(Image credit: Apartment Therapy )
What better day to review the official U.S. code of etiquette for displaying the American flag than the 4th of July? Grab a sparkler, class is in session.

Did you know that there is an official U.S. Flag Code? Really? You did? Oh, me too. I totally knew that...er, sure I did. Anyway! Yes, the Federal Flag Code does exist and can be found under United States Code Title 4 Chapter 1.

The code used today was approved in 1942 by President Roosevelt as a set of guidelines regarding proper etiquette for civilians to follow when displaying the American flag. However, the very first Flag Act was passed by the Continental Congress back in 1777 to establish that the flag would have "thirteen stripes, alternate red and white; that the union be thirteen stars, white in a blue field, representing a new Constellation."

According to the U.S. Senate, the etiquette prescribed in the code is not mandatory in the legal sense but is encouraged so that proper respect is shown to the flag. The flag code is rather intensive, so here are some highlights (pretty interesting!):

• A U.S. flag must have 13 horizontal stripes, alternating red and white, and 50 stars representing the 50 states in the union.

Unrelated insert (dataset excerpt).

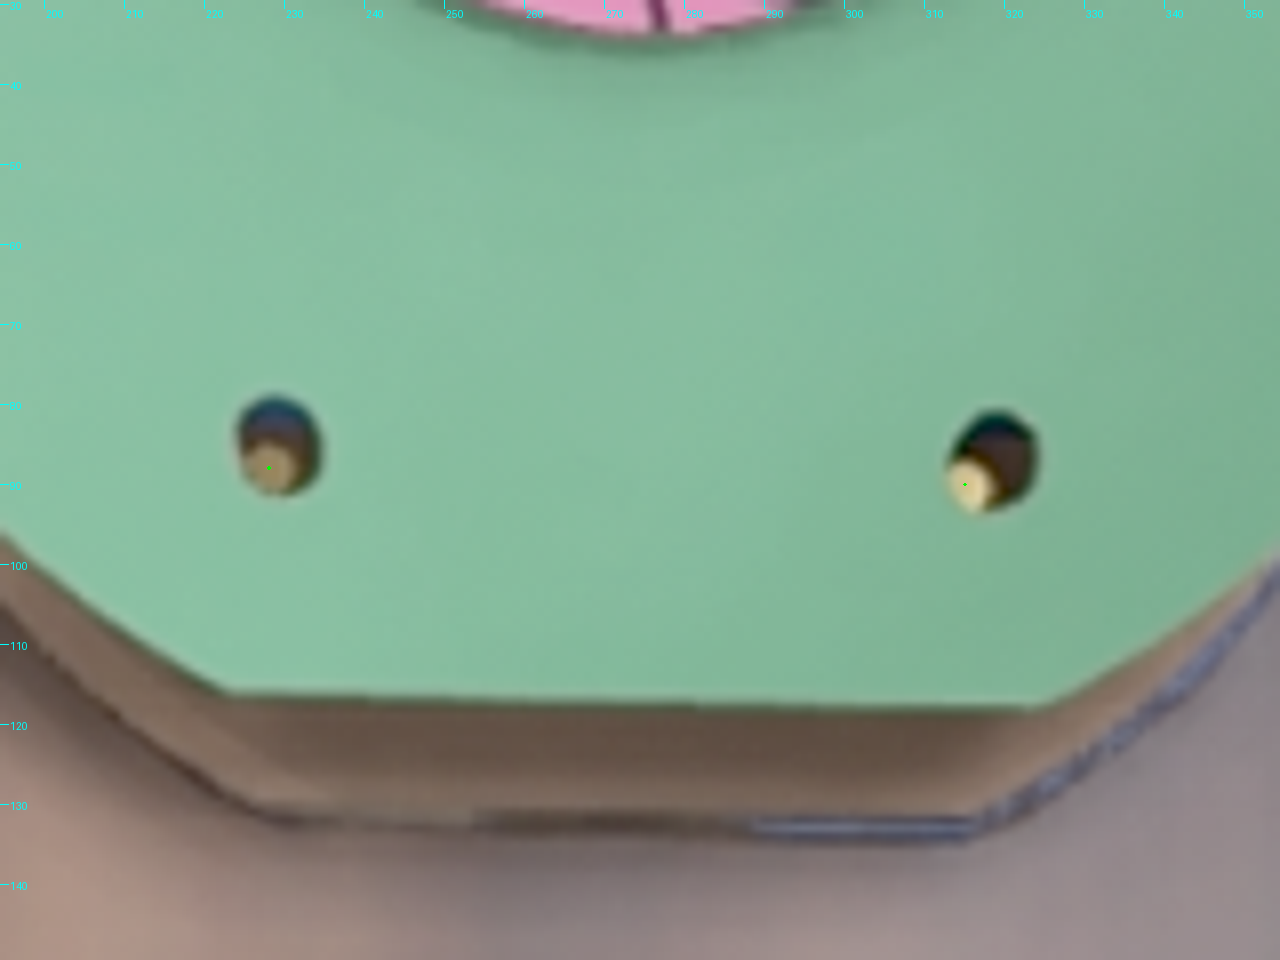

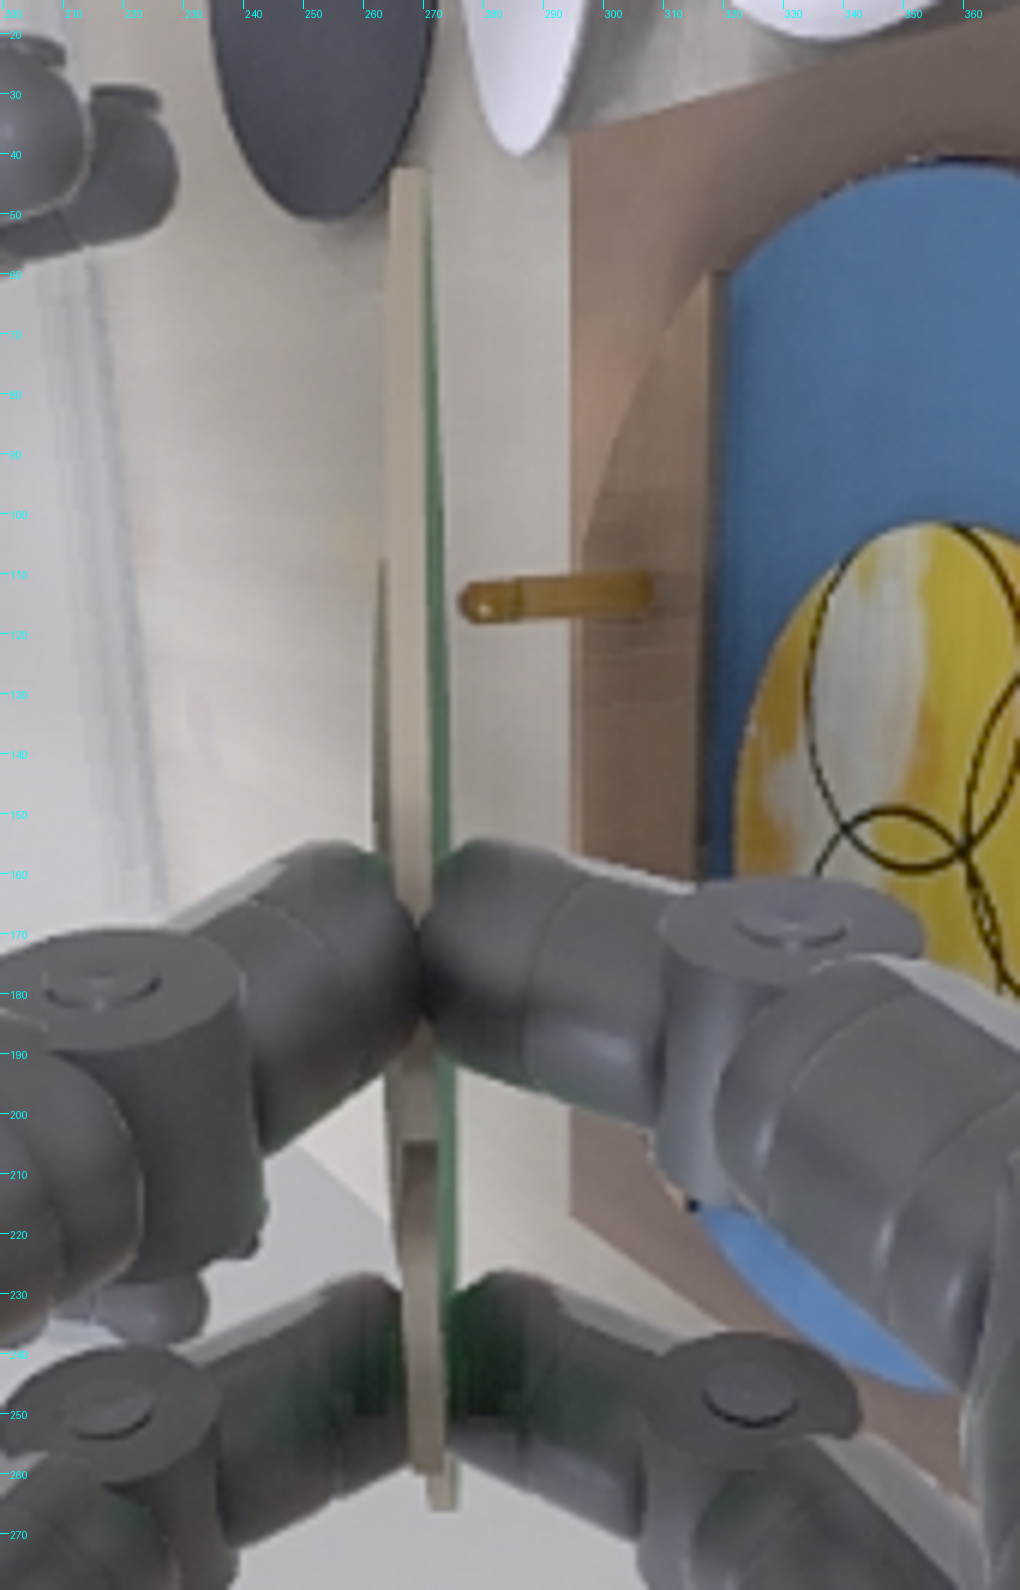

• When raising the flag, it should be "raised briskly and lowered slowly and ceremoniously". It should be saluted as it is raised and lowered.
• The flag should be displayed between sunrise and sunset; if it is displayed at night it should be illuminated.
• When displaying the flag from a window, balcony, or a building, the union should be positioned at the top of the flag staff unless the flag is at half-staff.
• When displaying the flag over a street, it should be hung vertically, with the union facing north or east.
• The flag should not be displayed outdoors when there is rain or snow, unless an all-weather flag is used.
• The flag should always be placed to its own right, with any other flags to the left.

Unacceptable Use of the Flag:
• The flag should never be dipped lower than a person and should only be placed upside down to signal distress.
• The flag should never be displayed, used, or stored in a way that would permit it to be easily damaged.
• The flag should never be used as drapery or for decorative purposes; red, white, and blue bunting can be used instead.
• The flag should not be embroidered or printed on any sort of temporary décor or home good (e.g., handkerchief, boxes, napkins), or anything that will be discarded after temporary usage.
• The flag should never have any additional markings, symbols, or drawings of any kind attached to it.
• The flag should never be used as a receptacle for receiving, holding, or carrying anything.
• The flag should never be used for advertising purposes.

• Finally, when the U.S. flag is in a condition that it is no longer able to be displayed, it should disposed of in a respectful way, preferably by burning.

Phew! And those are only some of the standards. There are even more codes of etiquette, which you can read all about at The U.S. Senate's reference page on the Federal Flag Code.

Did you get all that? Good. There will be a quiz on Friday. I kid. Happy 4th of July!